O Supremo Tribunal Federal (STF) iniciou nesta sexta-feira (13) o julgamento que decidirá sobre a manutenção da decisão do ministro Flávio Dino, que suspendeu as quebras de sigilo aprovadas pela CPMI do INSS. Entre os alvos está Fábio Luís Lula da Silva, conhecido como Lulinha, filho do presidente Luiz Inácio Lula da Silva (PT).
O julgamento está ocorrendo no plenário virtual da Corte, com previsão de conclusão para 20 de março, onde os ministros apresentam seus votos de forma eletrônica. A decisão inicial de Dino foi tomada em 4 de março, após questionamento da defesa da empresária Roberta Luchsinger, amiga de Lulinha.
* A decisão de Dino surgiu após pedido da defesa de Roberta Luchsinger, que questionou a quebra de seu sigilo bancário e fiscal determinada pela comissão
* A empresária está sob investigação na CPMI e aparece nos autos da Operação Sem Desconto, da Polícia Federal, que investiga esquema de descontos indevidos em benefícios do INSS
* Na decisão liminar, Dino argumentou sobre o risco de violação ao direito à intimidade sem fundamentação adequada, citando: “Mostra-se presente o perigo de dano ao direito à intimidade da impetrante se quebrado o sigilo bancário e fiscal sem a devida fundamentação da autoridade competente”

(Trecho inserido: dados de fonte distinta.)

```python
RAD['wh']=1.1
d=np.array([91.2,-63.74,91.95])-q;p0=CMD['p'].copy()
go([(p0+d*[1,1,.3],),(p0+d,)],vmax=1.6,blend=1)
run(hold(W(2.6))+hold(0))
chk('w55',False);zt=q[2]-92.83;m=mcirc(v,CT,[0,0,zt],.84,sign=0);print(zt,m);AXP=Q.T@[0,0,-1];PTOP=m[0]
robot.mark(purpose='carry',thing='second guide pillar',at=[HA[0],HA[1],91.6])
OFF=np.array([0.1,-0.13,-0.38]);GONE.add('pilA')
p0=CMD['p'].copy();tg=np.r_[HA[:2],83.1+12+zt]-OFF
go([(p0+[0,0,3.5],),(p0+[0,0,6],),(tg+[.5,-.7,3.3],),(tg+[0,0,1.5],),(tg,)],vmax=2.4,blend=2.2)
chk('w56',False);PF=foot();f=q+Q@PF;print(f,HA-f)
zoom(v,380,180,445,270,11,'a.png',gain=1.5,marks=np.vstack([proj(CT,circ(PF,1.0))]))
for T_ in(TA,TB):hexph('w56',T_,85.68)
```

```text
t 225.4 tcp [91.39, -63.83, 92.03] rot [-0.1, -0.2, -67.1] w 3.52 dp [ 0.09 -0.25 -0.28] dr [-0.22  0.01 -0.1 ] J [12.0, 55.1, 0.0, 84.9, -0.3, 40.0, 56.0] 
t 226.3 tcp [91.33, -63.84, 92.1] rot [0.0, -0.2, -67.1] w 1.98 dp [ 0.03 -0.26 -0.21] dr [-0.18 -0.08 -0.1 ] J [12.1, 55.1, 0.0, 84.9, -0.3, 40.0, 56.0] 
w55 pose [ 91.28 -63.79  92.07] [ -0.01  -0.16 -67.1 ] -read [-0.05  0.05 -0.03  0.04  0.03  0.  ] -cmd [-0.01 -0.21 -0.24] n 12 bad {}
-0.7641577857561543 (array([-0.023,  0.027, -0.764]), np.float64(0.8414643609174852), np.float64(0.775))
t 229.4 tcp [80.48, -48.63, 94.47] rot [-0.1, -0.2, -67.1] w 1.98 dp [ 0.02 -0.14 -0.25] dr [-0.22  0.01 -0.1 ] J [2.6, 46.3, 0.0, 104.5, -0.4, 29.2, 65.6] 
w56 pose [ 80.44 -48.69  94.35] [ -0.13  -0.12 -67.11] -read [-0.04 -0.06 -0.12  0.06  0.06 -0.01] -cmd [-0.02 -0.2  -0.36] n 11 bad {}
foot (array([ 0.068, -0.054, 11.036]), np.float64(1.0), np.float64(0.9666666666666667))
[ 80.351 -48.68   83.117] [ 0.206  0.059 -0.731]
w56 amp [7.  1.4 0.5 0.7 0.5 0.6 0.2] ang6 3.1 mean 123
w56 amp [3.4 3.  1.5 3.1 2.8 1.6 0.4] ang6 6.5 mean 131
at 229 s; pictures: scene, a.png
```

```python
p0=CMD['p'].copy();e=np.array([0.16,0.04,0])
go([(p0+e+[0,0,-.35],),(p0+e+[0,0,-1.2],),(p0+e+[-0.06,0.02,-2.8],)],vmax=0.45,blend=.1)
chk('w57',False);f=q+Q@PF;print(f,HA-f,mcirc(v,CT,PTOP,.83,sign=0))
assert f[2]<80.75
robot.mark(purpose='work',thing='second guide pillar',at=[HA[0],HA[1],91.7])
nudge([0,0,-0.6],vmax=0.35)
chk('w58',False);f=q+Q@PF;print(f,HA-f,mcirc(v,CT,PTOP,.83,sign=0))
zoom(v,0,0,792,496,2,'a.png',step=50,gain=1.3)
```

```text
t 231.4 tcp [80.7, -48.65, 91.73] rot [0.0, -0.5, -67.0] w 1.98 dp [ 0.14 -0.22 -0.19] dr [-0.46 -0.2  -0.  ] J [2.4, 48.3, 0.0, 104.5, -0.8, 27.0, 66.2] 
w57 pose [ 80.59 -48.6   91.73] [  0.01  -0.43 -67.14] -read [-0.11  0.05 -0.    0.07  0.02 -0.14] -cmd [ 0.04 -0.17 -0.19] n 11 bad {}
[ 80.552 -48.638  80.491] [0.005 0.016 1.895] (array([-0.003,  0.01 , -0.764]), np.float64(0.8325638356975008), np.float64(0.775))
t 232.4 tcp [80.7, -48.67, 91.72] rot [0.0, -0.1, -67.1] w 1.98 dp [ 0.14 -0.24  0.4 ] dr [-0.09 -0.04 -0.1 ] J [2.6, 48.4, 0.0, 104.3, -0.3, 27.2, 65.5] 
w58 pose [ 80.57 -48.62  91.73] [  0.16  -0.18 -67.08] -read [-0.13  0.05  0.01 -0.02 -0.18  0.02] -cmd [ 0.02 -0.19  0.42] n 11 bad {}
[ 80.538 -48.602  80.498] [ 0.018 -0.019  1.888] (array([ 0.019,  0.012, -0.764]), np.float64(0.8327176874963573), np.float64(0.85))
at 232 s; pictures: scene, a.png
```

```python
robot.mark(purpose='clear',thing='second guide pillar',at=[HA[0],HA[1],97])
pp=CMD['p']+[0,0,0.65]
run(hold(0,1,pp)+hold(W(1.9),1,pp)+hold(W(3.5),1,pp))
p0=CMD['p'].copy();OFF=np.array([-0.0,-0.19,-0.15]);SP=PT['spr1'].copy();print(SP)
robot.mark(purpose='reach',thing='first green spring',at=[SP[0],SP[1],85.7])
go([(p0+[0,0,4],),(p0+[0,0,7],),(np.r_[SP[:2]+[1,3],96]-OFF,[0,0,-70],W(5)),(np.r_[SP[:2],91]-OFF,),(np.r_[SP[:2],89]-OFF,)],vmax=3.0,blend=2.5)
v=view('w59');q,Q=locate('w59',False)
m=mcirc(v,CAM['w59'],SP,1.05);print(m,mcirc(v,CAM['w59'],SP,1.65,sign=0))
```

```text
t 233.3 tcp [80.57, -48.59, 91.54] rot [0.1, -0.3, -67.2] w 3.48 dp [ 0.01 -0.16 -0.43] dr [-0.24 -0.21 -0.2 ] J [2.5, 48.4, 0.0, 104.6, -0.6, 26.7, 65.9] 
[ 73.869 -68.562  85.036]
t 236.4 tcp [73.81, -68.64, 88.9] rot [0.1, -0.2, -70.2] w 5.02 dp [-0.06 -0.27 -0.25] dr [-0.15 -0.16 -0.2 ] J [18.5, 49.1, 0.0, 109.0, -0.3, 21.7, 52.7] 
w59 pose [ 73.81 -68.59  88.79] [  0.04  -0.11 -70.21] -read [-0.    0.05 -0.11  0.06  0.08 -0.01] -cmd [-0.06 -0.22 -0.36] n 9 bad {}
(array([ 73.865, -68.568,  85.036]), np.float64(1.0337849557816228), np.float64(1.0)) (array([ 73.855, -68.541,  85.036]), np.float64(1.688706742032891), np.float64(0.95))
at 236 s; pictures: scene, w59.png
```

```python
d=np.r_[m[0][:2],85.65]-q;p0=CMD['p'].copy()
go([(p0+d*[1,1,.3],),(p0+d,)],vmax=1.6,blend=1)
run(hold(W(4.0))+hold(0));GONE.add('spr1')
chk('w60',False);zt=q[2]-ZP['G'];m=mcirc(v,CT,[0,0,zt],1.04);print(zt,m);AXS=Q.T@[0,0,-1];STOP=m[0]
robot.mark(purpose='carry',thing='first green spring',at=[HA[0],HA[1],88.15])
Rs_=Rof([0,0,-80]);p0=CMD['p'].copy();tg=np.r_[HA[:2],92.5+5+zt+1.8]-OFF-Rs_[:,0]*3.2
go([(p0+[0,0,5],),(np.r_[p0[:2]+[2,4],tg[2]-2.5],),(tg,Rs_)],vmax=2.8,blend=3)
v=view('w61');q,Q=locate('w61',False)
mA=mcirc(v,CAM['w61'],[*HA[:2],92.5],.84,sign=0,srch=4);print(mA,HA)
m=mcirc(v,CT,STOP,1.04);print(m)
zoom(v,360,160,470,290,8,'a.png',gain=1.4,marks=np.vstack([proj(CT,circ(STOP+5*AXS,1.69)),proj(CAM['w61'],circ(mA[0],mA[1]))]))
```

* A CPMI havia aprovado 87 requerimentos em bloco no dia 26 de fevereiro, incluindo as quebras de sigilo de Luchsinger e Lulinha
* O ministro criticou a aprovação em massa dos requerimentos, defendendo que tais medidas exigem análise individual e fundamentada
* A suspensão, embora formalmente direcionada à empresária, acabou afetando todos os alvos da mesma deliberação, incluindo Lulinha
O desfecho do julgamento determinará se a CPMI poderá retomar as quebras de sigilo anteriormente aprovadas. A decisão do plenário é aguardada com atenção, considerando a relevância dos investigados e o impacto nas investigações em curso.